Dolayısıyla evanjeliklerin tartışmaya getirdiği referanslar ekolojik datalardan daha çok; İncil ve inanç üzerinden verilmektedir.


Latin Amerika'nın iklimi değişiyor. Yağış modelleri değişiyor, sıcaklıklar artıyor ve bazı bölgelerde şiddetli yağmurlar gibi aşırı hava koşullarının şiddetinde değişiklikler yaşanıyor.  

World Wide Fund For Nature (WWFN)'ye göre And buzullarının erimesinden yıkıcı sel ve kuraklıklara kadar geniş bir alanı etkiliyor.

İklimdeki değişiklikler ve aşırı doğa olayları Latin Amerika'yı olumsuz bir şekilde etkiledi.

Hükümetlerarası İklim Değişikliği Paneli'ne göre, 2000 ile 2013 yılları arasında 613 aşırı iklim ve hidro-meteorolojik olay meydana geldi.
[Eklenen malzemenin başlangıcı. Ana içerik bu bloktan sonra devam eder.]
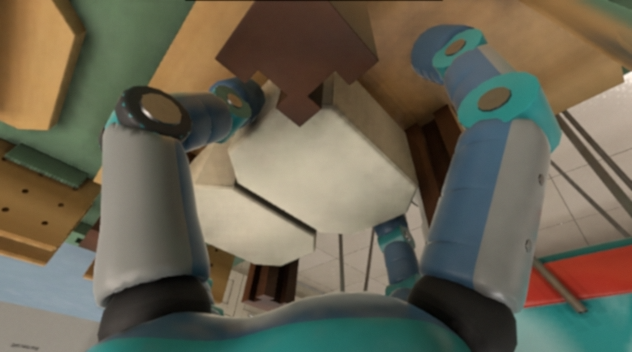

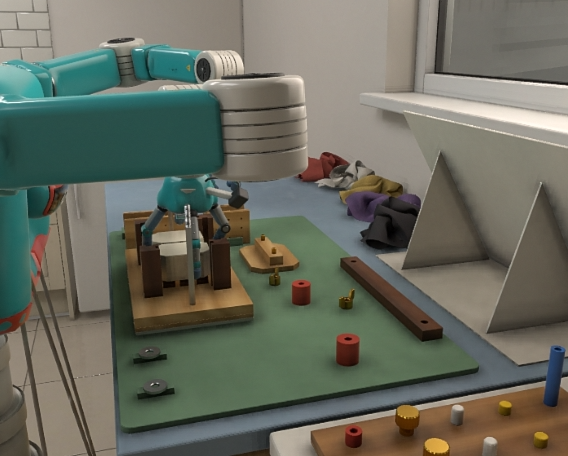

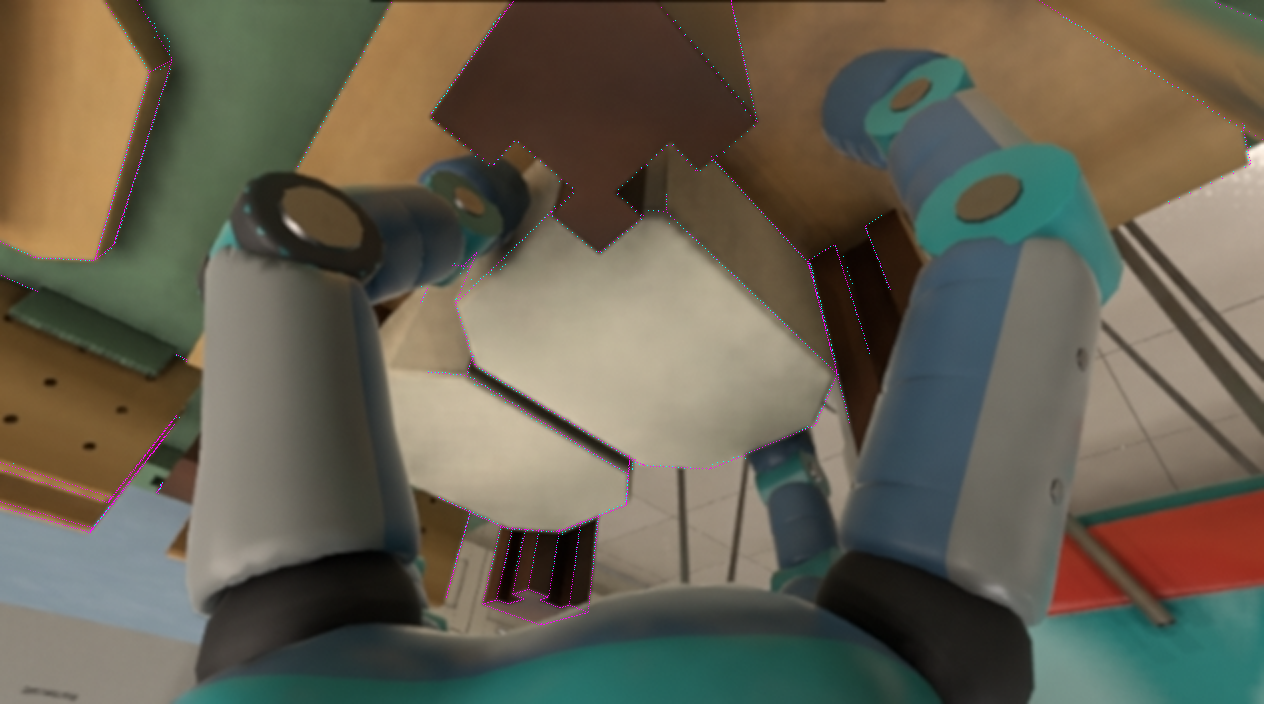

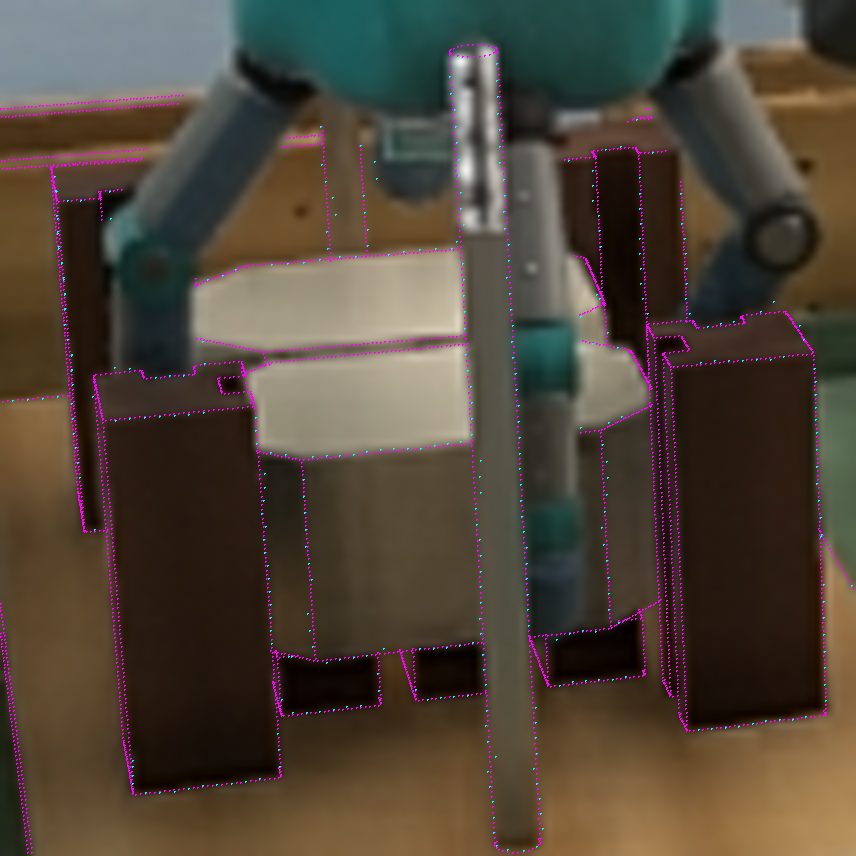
Hidro-meteorolojik olaylar arasında tayfun ve kasırgalar, gök gürültülü fırtınalar, dolu fırtınalar, hortumlar, kar fırtınaları, yoğun kar yağışı, çığlar, kıyı fırtına dalgaları, seller yer alıyor.

Bu, insanların yerinden edilmesine, çok sayıda ölüme ve önemli ekonomik kayıplara neden olması demekti.


Kıtayı çevreleyen iki büyük okyanus olan Pasifik ve Atlantik okyanusları ısınıyor ve deniz seviyesi yükselirken daha asidik hale geliyor.

Hem Atlantik hem de Pasifik'ten kaynaklanan tropik fırtınalar Meksika, Orta Amerika ve Karayipler'in bazı bölgelerini harap etti.

Fırtınaların kıyı bölgelerinde neden olduğu hasarın ötesinde, iç kesimlerde şiddetli yağmurlar çok daha büyük yıkıma neden oldu. 


Ne yazık ki, hem atmosfer hem de okyanuslar hızla değişmeye devam ettiği için bölge üzerinde daha büyük bir etkisi var.

Yiyecek ve su kaynakları kesintiye uğrayacak. Kasabalar ve şehirler ve bunları sürdürmek için gereken altyapı giderek daha fazla risk altında olacak.

Doğal ekosistemler ile birlikte insan sağlığı ve refahı da olumsuz etkilenecektir.


Bölgedeki doğal afetler nedeniyle her yıl ortalama 150 bin ila 2,1 milyon kişi aşırı yoksulluğa itiliyor. 2030'a kadar iklim değişikliği yılda 3 milyon insanı aşırı yoksulluğa itebilir.

Orta Amerika ve Karayipler'de fasulye ve mısır için mahsul veriminde yaklaşık yüzde 20'lik bir azalmanın öngörülmesiyle gıda ve beslenme güvenliği ciddi şekilde etkilenebilir.

Şehirlerde, en yoksul mahalleler genellikle sel baskınlarına en çok maruz kalan ve savunmasız olanlardır.


İklim değişikliğinin neden olduğu ekonomik etkiler, aynı zamanda makroekonomik ve mali düzeylere de yansımaktadır.

Örneğin, 2018'de Arjantin, çoğunlukla 2017'deki şiddetli kuraklığın ardından azalan ihracat vergi gelirleri nedeniyle tahminen 1,5 milyar dolarlık gelir kaybetti.


Sonuç olarak, küresel eşitsizliği ele almadan iklim krizini çözemeyiz. Elbette kainatın yaratıcısı ve sahibi Tanrı'dır.

Ancak sorunun üstesinden gelmek için Tanrı veya insan arasında bir nedensellik tartışmasından daha çok 'iklim çözümlemelerine ihtiyacımız var'.

Gelecekte iklim değişikliğini azaltmak için bir şey yapılmazsa, bunun bir ülke/coğrafya için ne kadar ciddi bir sorun olacağı tahayyül bile edilemeyebilir.

 

 

*Bu makalede yer alan fikirler yazara aittir ve Independent Türkçe'nin editöryal politikasını yansıtmayabilir.